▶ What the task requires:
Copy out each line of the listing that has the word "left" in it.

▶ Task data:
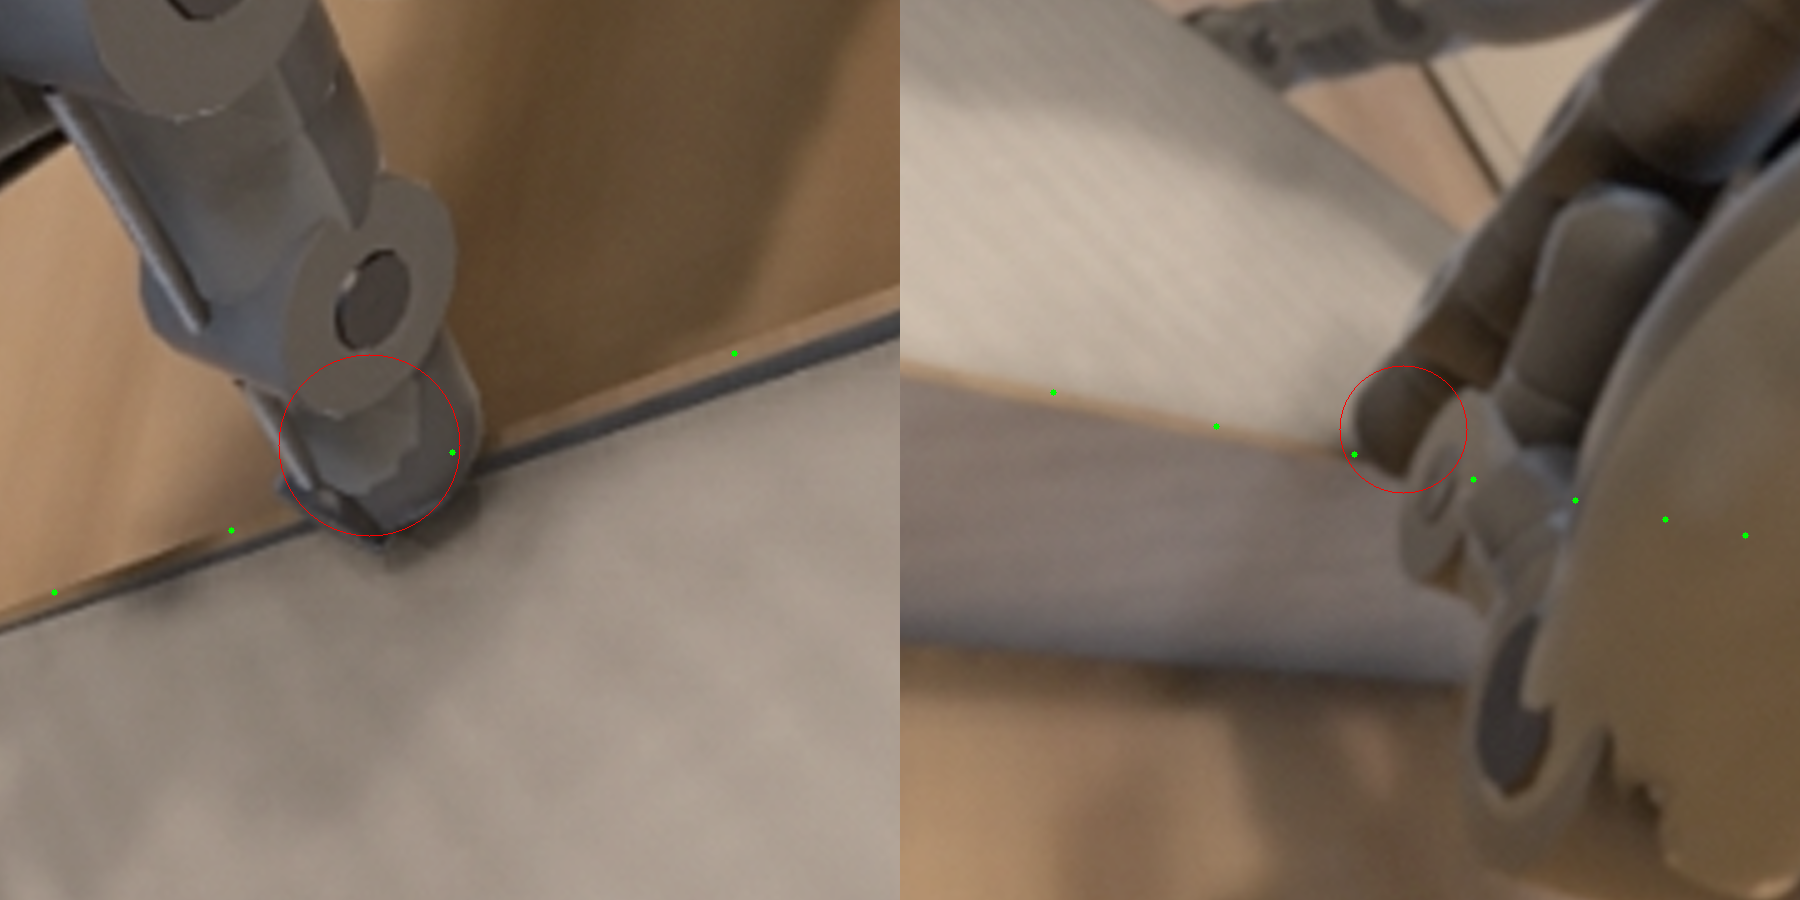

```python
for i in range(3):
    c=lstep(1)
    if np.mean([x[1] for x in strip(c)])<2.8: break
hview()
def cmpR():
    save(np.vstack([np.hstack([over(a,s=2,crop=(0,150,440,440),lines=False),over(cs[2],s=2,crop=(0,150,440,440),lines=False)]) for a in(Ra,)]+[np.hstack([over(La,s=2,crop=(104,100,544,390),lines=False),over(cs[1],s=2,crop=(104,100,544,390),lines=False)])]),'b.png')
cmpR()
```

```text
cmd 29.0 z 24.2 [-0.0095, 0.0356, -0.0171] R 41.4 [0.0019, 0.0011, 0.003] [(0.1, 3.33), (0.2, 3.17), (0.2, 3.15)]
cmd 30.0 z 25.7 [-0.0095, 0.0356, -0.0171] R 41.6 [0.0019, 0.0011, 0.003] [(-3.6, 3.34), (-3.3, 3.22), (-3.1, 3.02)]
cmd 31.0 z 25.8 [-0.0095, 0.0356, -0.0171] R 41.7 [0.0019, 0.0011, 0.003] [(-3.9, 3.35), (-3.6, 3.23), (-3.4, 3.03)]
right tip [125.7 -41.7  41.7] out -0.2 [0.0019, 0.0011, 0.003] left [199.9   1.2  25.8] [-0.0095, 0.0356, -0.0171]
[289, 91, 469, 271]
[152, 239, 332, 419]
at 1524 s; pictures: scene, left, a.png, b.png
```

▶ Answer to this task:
right tip [125.7 -41.7  41.7] out -0.2 [0.0019, 0.0011, 0.003] left [199.9   1.2  25.8] [-0.0095, 0.0356, -0.0171]
at 1524 s; pictures: scene, left, a.png, b.png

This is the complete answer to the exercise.